Where my conversion stands

Since I stopped updating regularly here, I’ve taken substantial steps toward converting in the conservative movement. I’ll give you a recap of how all this went down.

First, around the time of my last post, I had started attending conversion class with a conservative rabbi h ere in the D.C. It was a great experience. The class was roughly half couples in the same situation as E and I, where one half of the couple was Jewish by birth and the other was considering conversion. (interesting note – I was the only man seeking conversion; in all the other couples it was the woman who was converting). The other half of the class was single woman going through the conversion process by themselves. The class was an overview of Jewish theology and tradition as well as a place to discuss the challenges faced in conversion. Issues of melding the families, handling Christmas, raising kids, etc. were discussed at length along with the rules of kasrut and how to pray the sh’ma. I gained an enormous amount from the class and now, two months after the class ended, I am still processing and attempting to remember all the information I learned there.

Converting to Judaism can be an overwhelming process. If you’re like me, you know the broad outlines of the faith, but there is so, so much to learn. It can seem daunting. Taking in the outlines of Judaism is a classroom environment was very helpful for me, and I’d recommend it to anyone else considering conversion. Working one on one with a rabbi (which is the stage I am in now) is essential, but I think if you’re starting from square one, a classroom setting is a good way to go.

As the class ended in February, I met with the Rabbi one on one. That conversation was both an examination of where I am in my journey and a discussion of next steps.
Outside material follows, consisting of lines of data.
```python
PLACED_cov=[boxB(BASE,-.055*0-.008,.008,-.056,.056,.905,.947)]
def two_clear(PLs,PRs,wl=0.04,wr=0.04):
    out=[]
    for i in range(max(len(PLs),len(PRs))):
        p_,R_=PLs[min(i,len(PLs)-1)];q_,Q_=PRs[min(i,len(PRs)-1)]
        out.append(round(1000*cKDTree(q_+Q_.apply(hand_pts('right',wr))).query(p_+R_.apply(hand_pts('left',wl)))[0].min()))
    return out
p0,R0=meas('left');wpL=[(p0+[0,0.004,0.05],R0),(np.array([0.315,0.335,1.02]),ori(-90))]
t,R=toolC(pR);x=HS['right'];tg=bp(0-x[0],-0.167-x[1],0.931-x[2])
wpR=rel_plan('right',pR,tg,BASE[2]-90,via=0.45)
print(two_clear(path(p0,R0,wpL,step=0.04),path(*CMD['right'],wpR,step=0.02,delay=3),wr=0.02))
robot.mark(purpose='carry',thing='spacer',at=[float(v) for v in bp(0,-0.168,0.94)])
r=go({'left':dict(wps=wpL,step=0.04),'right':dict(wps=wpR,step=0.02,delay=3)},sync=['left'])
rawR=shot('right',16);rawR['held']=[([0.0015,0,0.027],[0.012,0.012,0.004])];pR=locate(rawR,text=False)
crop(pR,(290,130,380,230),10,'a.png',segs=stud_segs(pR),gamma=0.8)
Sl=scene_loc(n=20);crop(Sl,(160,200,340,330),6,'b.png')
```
E and I are at this point living some of the traditions. We’re celebrating Shabbat when we can (E and I are often separated on Friday night due to her being in NYC and me being in DC), but we’re not regular members of a synagogue, and I cannot read Hebrew. Me learning Hebrew and us finding a shul in which we feel comfortable are the next concrete steps we need to take and I hope, if all goes according to plan, I’ll be going before the beit din by the end of the summer.